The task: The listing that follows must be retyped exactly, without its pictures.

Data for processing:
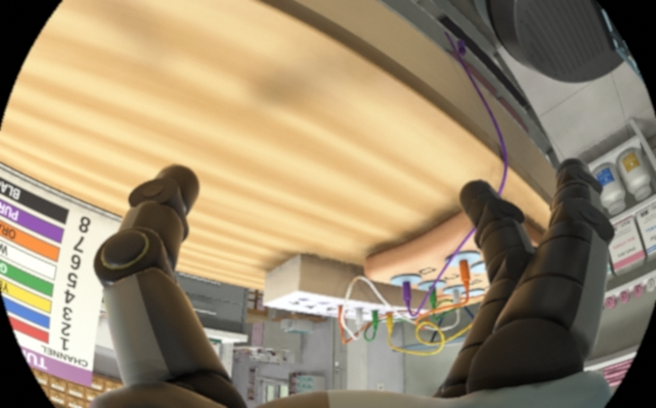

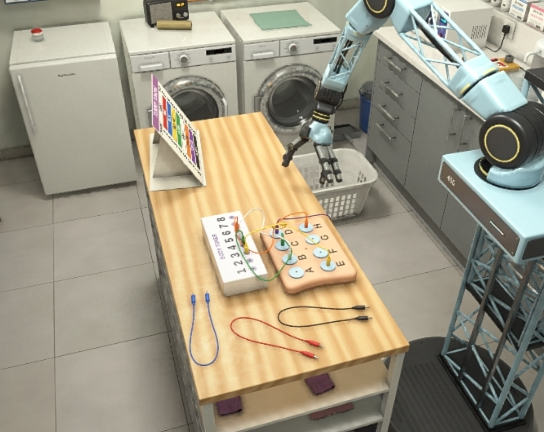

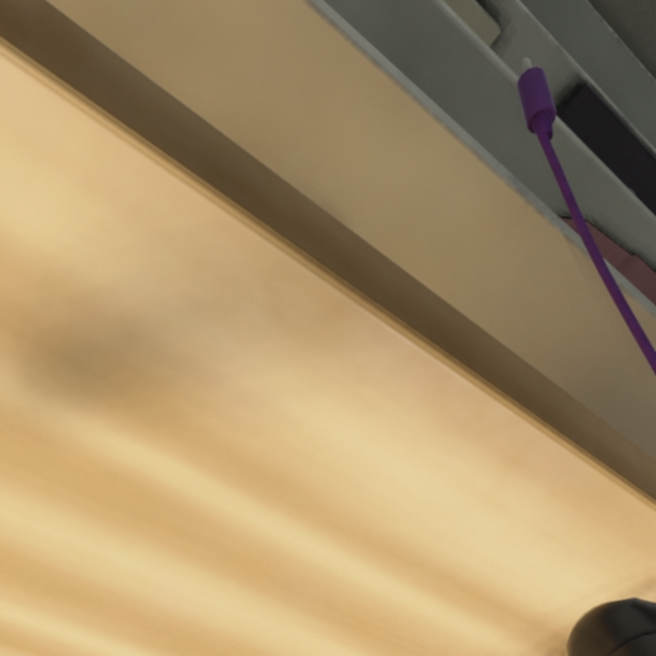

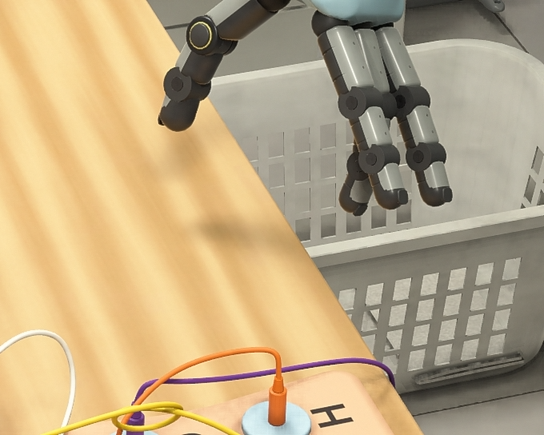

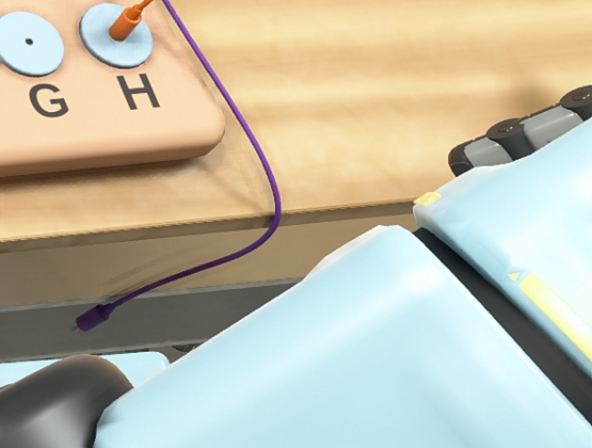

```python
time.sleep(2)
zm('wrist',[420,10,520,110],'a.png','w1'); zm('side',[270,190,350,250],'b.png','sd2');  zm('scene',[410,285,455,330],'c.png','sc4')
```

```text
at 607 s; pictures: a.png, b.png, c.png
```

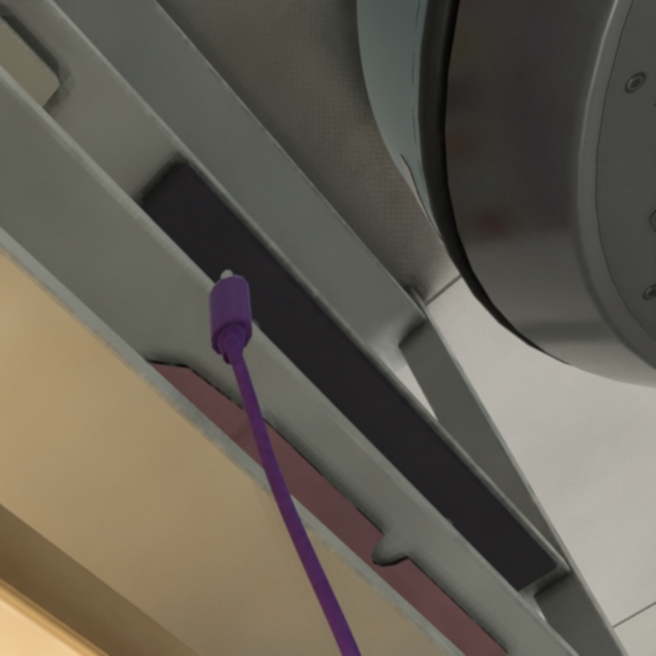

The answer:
```python
time.sleep(2)
zm('wrist',[420,10,520,110],'a.png','w1'); zm('side',[270,190,350,250],'b.png','sd2');  zm('scene',[410,285,455,330],'c.png','sc4')
```

```text
at 607 s; pictures: a.png, b.png, c.png
```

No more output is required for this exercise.